The world of finance is rapidly evolving, with technology promising greater accessibility and efficiency. However, as Senator Adams Oshiomhole of Edo North recently highlighted, this digital revolution comes with its own set of significant risks. His personal experience with hacked Opay and MonePoint accounts has brought a stark reality check to the forefront of national legislative discussion: the need for robust oversight of financial technology (fintech) platforms and microfinance banks.
Speaking during a recent plenary session, Senator Oshiomhole shared a concerning narrative. Hackers, he revealed, didn’t target traditional, heavily regulated banks. Instead, they exploited vulnerabilities within the fintech ecosystem – specifically Opay and MonePoint – to compromise his accounts. This detail is crucial. It suggests a potential blind spot in our current regulatory framework, one that needs immediate attention.
His remarks were made during a debate on a bill sponsored by Senator Tokunbo Abiru, aiming to amend the Banks and Other Financial Institutions Act. The bill seeks to bolster the supervision of “systemically important institutions,” a category that clearly needs to encompass the growing number of fintech players.

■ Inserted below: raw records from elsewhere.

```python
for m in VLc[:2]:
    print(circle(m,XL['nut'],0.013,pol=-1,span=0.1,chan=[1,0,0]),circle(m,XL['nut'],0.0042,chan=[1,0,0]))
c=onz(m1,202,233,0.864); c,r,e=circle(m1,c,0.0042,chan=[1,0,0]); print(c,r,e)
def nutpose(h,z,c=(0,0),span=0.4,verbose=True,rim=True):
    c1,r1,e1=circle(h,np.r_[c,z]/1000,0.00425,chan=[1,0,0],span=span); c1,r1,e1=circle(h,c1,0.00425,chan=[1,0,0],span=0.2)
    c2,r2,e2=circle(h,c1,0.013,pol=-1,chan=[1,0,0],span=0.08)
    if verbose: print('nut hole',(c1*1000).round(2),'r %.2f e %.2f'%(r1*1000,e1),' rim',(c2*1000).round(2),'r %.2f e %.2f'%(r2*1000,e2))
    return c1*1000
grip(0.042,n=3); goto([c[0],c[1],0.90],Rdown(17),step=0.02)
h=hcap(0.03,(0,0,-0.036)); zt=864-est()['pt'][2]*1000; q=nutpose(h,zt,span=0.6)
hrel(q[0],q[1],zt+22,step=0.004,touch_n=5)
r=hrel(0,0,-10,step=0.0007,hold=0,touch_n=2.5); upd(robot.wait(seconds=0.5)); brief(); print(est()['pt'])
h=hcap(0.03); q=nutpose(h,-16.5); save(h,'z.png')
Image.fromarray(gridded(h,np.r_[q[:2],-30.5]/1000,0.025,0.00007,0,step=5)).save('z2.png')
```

Senator Oshiomhole’s plea for lawmakers to meticulously scrutinize these proposed amendments underscores his concern that any loopholes left unaddressed could have far-reaching consequences for Nigerian consumers.
“When they hacked into my account, I found that all the institutions used were Opay and MonePoint; none of the registered banks were used,” he stated plainly. This direct observation points to a critical difference between traditional banking and the fintech landscape. The absence of physical branches and the often-opaque nature of some fintech operators raise serious questions about accountability.
As the former governor of Edo State highlighted, “For example, I know all the directors of First Bank, Access Bank, and Zenith Bank. I don’t know the directors of Opay or MonePoint.” This lack of readily identifiable leadership and the potential for anonymity in operations creates a significant challenge. When these platforms handle vast sums of money and millions of users, their stability and security are not just private concerns, but matters of national economic interest. As Senator Oshiomhole rightly put it, “These are major players in our economy, and if anything goes wrong, political authorities will be left to deal with the consequences for Nigerians who may be affected.”
This experience serves as a powerful, albeit unfortunate, demonstration of the urgent need for more rigorous regulatory measures within the expanding fintech sector. While these platforms offer undeniable benefits, their rapid growth cannot outpace the essential safeguards required to protect consumers and ensure the overall stability of our financial system. Senator Oshiomhole’s call to action is a clear signal: it’s time for the National Assembly to strengthen its oversight and ensure that innovation in finance is matched by robust security and accountability. The digital future of our economy depends on it.